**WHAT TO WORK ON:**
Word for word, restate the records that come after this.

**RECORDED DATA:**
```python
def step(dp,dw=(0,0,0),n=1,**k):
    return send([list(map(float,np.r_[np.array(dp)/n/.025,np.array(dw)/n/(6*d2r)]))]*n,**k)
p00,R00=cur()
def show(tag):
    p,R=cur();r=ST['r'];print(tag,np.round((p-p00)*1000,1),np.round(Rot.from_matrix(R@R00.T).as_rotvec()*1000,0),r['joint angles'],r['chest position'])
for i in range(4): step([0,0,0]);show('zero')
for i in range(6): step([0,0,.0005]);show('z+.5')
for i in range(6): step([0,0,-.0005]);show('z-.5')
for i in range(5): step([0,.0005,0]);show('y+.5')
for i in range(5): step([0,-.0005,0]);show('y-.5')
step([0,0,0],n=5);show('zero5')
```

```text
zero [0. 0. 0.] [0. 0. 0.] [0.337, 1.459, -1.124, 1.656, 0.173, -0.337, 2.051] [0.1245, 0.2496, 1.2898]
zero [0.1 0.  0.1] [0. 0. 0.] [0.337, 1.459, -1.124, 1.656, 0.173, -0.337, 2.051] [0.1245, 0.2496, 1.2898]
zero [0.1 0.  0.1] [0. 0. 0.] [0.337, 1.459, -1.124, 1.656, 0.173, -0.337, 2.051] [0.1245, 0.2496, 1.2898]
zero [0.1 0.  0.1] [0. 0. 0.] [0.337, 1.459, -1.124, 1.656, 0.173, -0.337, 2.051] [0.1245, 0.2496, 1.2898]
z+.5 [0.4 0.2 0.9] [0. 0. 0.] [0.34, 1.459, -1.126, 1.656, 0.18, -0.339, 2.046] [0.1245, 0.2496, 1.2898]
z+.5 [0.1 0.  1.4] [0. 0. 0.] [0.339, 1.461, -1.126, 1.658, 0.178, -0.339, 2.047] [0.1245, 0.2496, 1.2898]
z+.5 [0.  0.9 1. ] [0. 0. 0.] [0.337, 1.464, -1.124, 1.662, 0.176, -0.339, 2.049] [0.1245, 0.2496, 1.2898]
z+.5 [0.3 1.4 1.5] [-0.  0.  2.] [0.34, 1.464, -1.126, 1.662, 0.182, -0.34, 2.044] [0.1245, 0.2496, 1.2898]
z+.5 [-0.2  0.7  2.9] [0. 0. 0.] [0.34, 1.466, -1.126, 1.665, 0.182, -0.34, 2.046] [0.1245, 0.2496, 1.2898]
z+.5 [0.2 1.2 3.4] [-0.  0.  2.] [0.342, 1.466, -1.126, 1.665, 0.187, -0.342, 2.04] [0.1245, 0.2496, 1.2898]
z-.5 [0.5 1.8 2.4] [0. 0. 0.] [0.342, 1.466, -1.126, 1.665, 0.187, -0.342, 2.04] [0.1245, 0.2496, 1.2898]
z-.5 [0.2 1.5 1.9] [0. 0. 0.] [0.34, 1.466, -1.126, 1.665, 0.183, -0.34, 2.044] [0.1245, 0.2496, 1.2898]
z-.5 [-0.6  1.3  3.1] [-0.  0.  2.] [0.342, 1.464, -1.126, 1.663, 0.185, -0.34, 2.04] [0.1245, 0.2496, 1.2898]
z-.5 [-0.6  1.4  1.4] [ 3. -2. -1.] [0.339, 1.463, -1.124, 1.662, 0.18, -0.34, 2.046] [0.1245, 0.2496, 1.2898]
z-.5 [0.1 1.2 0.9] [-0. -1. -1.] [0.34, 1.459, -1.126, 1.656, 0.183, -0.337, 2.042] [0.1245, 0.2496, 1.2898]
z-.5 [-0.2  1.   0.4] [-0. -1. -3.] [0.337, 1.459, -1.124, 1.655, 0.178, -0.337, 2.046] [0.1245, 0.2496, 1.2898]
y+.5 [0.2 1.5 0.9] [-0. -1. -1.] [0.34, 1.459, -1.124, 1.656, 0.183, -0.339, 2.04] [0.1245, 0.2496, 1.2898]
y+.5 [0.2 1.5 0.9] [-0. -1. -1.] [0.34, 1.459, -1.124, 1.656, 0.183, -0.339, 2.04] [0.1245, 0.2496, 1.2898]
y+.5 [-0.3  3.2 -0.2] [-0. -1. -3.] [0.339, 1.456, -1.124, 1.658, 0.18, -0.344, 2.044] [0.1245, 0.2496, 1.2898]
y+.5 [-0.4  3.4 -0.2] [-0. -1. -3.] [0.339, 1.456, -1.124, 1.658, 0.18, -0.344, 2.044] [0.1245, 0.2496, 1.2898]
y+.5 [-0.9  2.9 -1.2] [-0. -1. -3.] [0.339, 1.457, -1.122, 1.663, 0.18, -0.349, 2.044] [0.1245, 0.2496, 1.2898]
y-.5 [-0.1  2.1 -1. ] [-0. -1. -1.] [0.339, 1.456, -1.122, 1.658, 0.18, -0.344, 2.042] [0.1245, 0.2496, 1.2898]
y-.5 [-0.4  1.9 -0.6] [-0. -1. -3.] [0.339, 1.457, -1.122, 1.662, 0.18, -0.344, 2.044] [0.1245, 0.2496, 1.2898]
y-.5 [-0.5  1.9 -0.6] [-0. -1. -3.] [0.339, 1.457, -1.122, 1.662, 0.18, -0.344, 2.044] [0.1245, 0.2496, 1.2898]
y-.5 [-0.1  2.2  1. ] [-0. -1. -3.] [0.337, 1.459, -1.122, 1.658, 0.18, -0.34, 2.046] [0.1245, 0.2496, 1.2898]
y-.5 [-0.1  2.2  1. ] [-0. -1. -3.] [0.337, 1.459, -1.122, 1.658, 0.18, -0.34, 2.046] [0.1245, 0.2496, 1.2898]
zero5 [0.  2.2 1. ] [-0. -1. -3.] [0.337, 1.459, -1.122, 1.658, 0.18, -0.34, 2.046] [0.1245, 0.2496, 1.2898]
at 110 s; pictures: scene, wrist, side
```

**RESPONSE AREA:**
```python
def step(dp,dw=(0,0,0),n=1,**k):
    return send([list(map(float,np.r_[np.array(dp)/n/.025,np.array(dw)/n/(6*d2r)]))]*n,**k)
p00,R00=cur()
def show(tag):
    p,R=cur();r=ST['r'];print(tag,np.round((p-p00)*1000,1),np.round(Rot.from_matrix(R@R00.T).as_rotvec()*1000,0),r['joint angles'],r['chest position'])
for i in range(4): step([0,0,0]);show('zero')
for i in range(6): step([0,0,.0005]);show('z+.5')
for i in range(6): step([0,0,-.0005]);show('z-.5')
for i in range(5): step([0,.0005,0]);show('y+.5')
for i in range(5): step([0,-.0005,0]);show('y-.5')
step([0,0,0],n=5);show('zero5')
```

```text
zero [0. 0. 0.] [0. 0. 0.] [0.337, 1.459, -1.124, 1.656, 0.173, -0.337, 2.051] [0.1245, 0.2496, 1.2898]
zero [0.1 0.  0.1] [0. 0. 0.] [0.337, 1.459, -1.124, 1.656, 0.173, -0.337, 2.051] [0.1245, 0.2496, 1.2898]
zero [0.1 0.  0.1] [0. 0. 0.] [0.337, 1.459, -1.124, 1.656, 0.173, -0.337, 2.051] [0.1245, 0.2496, 1.2898]
zero [0.1 0.  0.1] [0. 0. 0.] [0.337, 1.459, -1.124, 1.656, 0.173, -0.337, 2.051] [0.1245, 0.2496, 1.2898]
z+.5 [0.4 0.2 0.9] [0. 0. 0.] [0.34, 1.459, -1.126, 1.656, 0.18, -0.339, 2.046] [0.1245, 0.2496, 1.2898]
z+.5 [0.1 0.  1.4] [0. 0. 0.] [0.339, 1.461, -1.126, 1.658, 0.178, -0.339, 2.047] [0.1245, 0.2496, 1.2898]
z+.5 [0.  0.9 1. ] [0. 0. 0.] [0.337, 1.464, -1.124, 1.662, 0.176, -0.339, 2.049] [0.1245, 0.2496, 1.2898]
z+.5 [0.3 1.4 1.5] [-0.  0.  2.] [0.34, 1.464, -1.126, 1.662, 0.182, -0.34, 2.044] [0.1245, 0.2496, 1.2898]
z+.5 [-0.2  0.7  2.9] [0. 0. 0.] [0.34, 1.466, -1.126, 1.665, 0.182, -0.34, 2.046] [0.1245, 0.2496, 1.2898]
z+.5 [0.2 1.2 3.4] [-0.  0.  2.] [0.342, 1.466, -1.126, 1.665, 0.187, -0.342, 2.04] [0.1245, 0.2496, 1.2898]
z-.5 [0.5 1.8 2.4] [0. 0. 0.] [0.342, 1.466, -1.126, 1.665, 0.187, -0.342, 2.04] [0.1245, 0.2496, 1.2898]
z-.5 [0.2 1.5 1.9] [0. 0. 0.] [0.34, 1.466, -1.126, 1.665, 0.183, -0.34, 2.044] [0.1245, 0.2496, 1.2898]
z-.5 [-0.6  1.3  3.1] [-0.  0.  2.] [0.342, 1.464, -1.126, 1.663, 0.185, -0.34, 2.04] [0.1245, 0.2496, 1.2898]
z-.5 [-0.6  1.4  1.4] [ 3. -2. -1.] [0.339, 1.463, -1.124, 1.662, 0.18, -0.34, 2.046] [0.1245, 0.2496, 1.2898]
z-.5 [0.1 1.2 0.9] [-0. -1. -1.] [0.34, 1.459, -1.126, 1.656, 0.183, -0.337, 2.042] [0.1245, 0.2496, 1.2898]
z-.5 [-0.2  1.   0.4] [-0. -1. -3.] [0.337, 1.459, -1.124, 1.655, 0.178, -0.337, 2.046] [0.1245, 0.2496, 1.2898]
y+.5 [0.2 1.5 0.9] [-0. -1. -1.] [0.34, 1.459, -1.124, 1.656, 0.183, -0.339, 2.04] [0.1245, 0.2496, 1.2898]
y+.5 [0.2 1.5 0.9] [-0. -1. -1.] [0.34, 1.459, -1.124, 1.656, 0.183, -0.339, 2.04] [0.1245, 0.2496, 1.2898]
y+.5 [-0.3  3.2 -0.2] [-0. -1. -3.] [0.339, 1.456, -1.124, 1.658, 0.18, -0.344, 2.044] [0.1245, 0.2496, 1.2898]
y+.5 [-0.4  3.4 -0.2] [-0. -1. -3.] [0.339, 1.456, -1.124, 1.658, 0.18, -0.344, 2.044] [0.1245, 0.2496, 1.2898]
y+.5 [-0.9  2.9 -1.2] [-0. -1. -3.] [0.339, 1.457, -1.122, 1.663, 0.18, -0.349, 2.044] [0.1245, 0.2496, 1.2898]
y-.5 [-0.1  2.1 -1. ] [-0. -1. -1.] [0.339, 1.456, -1.122, 1.658, 0.18, -0.344, 2.042] [0.1245, 0.2496, 1.2898]
y-.5 [-0.4  1.9 -0.6] [-0. -1. -3.] [0.339, 1.457, -1.122, 1.662, 0.18, -0.344, 2.044] [0.1245, 0.2496, 1.2898]
y-.5 [-0.5  1.9 -0.6] [-0. -1. -3.] [0.339, 1.457, -1.122, 1.662, 0.18, -0.344, 2.044] [0.1245, 0.2496, 1.2898]
y-.5 [-0.1  2.2  1. ] [-0. -1. -3.] [0.337, 1.459, -1.122, 1.658, 0.18, -0.34, 2.046] [0.1245, 0.2496, 1.2898]
y-.5 [-0.1  2.2  1. ] [-0. -1. -3.] [0.337, 1.459, -1.122, 1.658, 0.18, -0.34, 2.046] [0.1245, 0.2496, 1.2898]
zero5 [0.  2.2 1. ] [-0. -1. -3.] [0.337, 1.459, -1.122, 1.658, 0.18, -0.34, 2.046] [0.1245, 0.2496, 1.2898]
at 110 s; pictures: scene, wrist, side
```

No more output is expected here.